"where the animators were competing with each other to create the next film instead of working together as a unit and competing against everyone else."
What - were the
Lilo and Stitch animators sitting around plotting marketing strategy to defeat
Treasure Planet at the box office and cheering on the success of
Shrek?
But once again - this is the easy solution. You have two groups that are producing work. Do you figure out a way so they are
both productive? Nope, Disney killed the better group because it was simple. There is no reason why Disney couldn't move a lot of work they're doing in the overseas sweatshops to Florida. One would have thought that "keeping the group" together would first imply keeping everything in the same
country more than just keeping things on the same coast.
But Disney is quiting production. It's much easier to pay other people to do your work. In the short term anyway.
"Because, no matter what the purists say, there is still a legacy that people see in the Disney name."
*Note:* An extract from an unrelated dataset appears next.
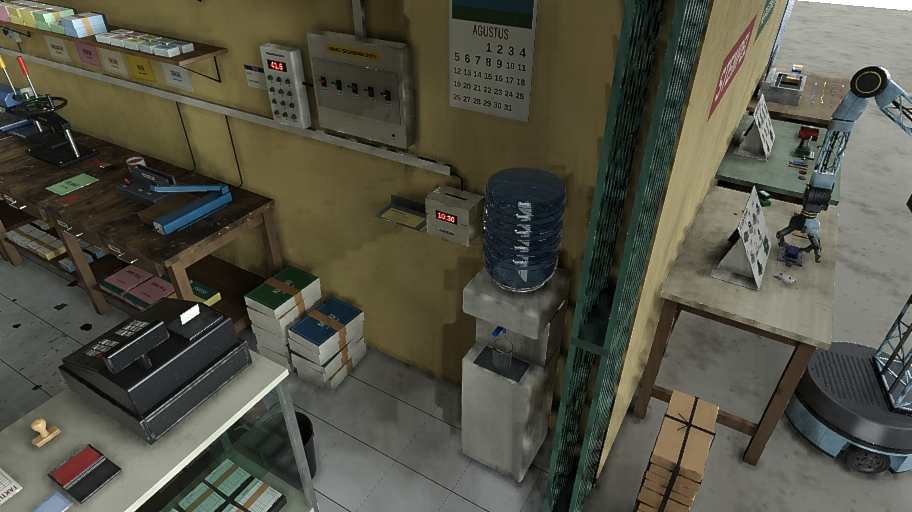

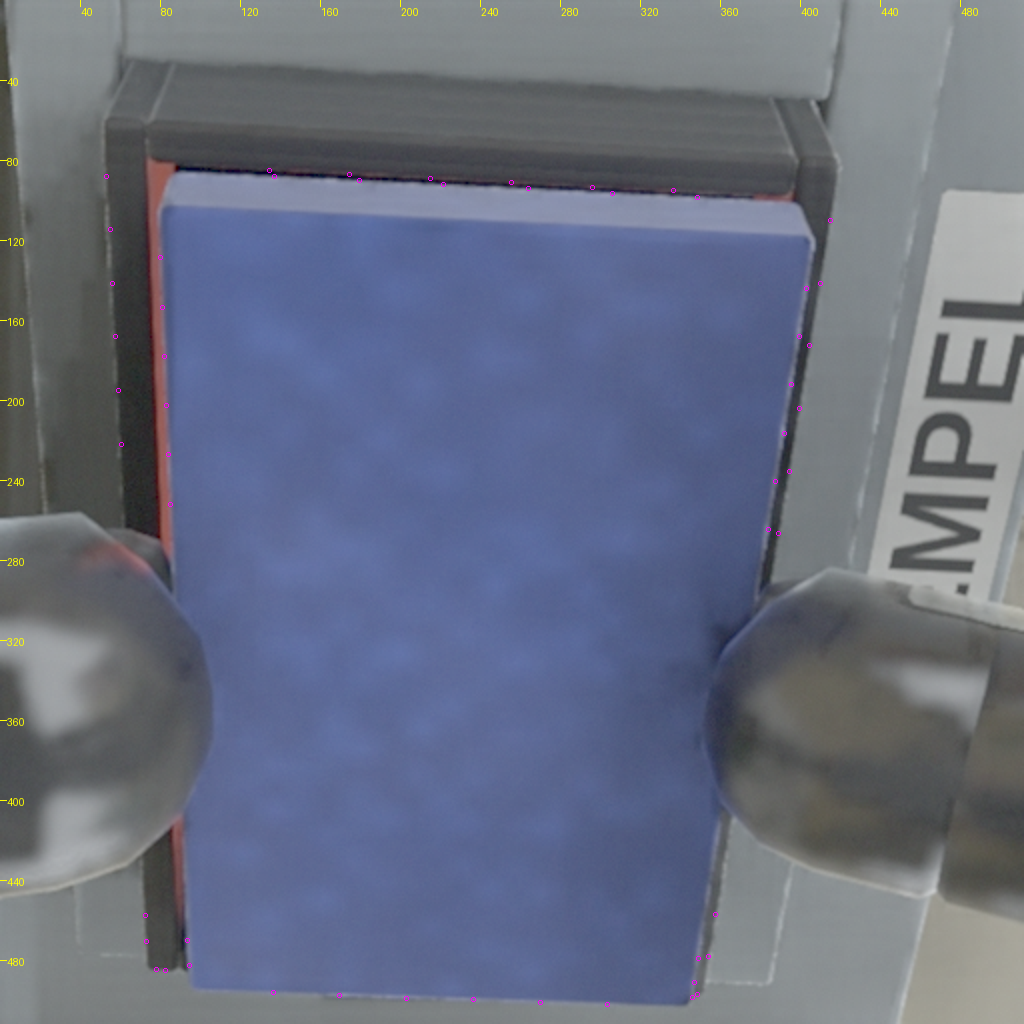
Funny - I didn't see those very same throngs flocking to the parts to hung the characters from characters from
Atlantis. The Disney "warm and fuzzies" didn't propel people into the theaters or video to oogle
Peter Pan 2: Back to Neverland. The big constant of Disney in the lives of Southern California apparently wasn't constant enough to get people down the freeway and into California Adventure. And emotion of seeing your kid with Mickey didn't keep people going to the neighborhood mall to relieve those memories with a trinket from the Disney Stores.
Because, no matter what the true fans say, no brand lasts forever.
But it's easy for a company to rely on the imagined pull of their brand than it is for them to re-inforce it. It is vastly easier for Disney to slap their sticker on someone's else product (on the assumption someone in a
WalMart will have a fond memory of that sunny day in front of the castle) than it is to make something that will generate
new emotions,
new memories and
new fans.
"Until someone takes Mickey himself off of Main Street USA, the people who just like Disney for being Disney are not going to rebel" is so utterly wrong it's scarey someone in the corporation actually believes it.
"Maintaining Walt's ideals even in the face of Eisner's current regime will be hard, and it won't always be rewarding. But when it pays off, the benefits will be amazing."
Yes, maintaining Walt's ideals was why I left and it's been a very rewarding career because of it. The Company is hostile to them and they exist only outside the iron fence that surrounds Michael Eisner's temple. Disney is dead inside his old company, but it's thriving with good people elsewhere.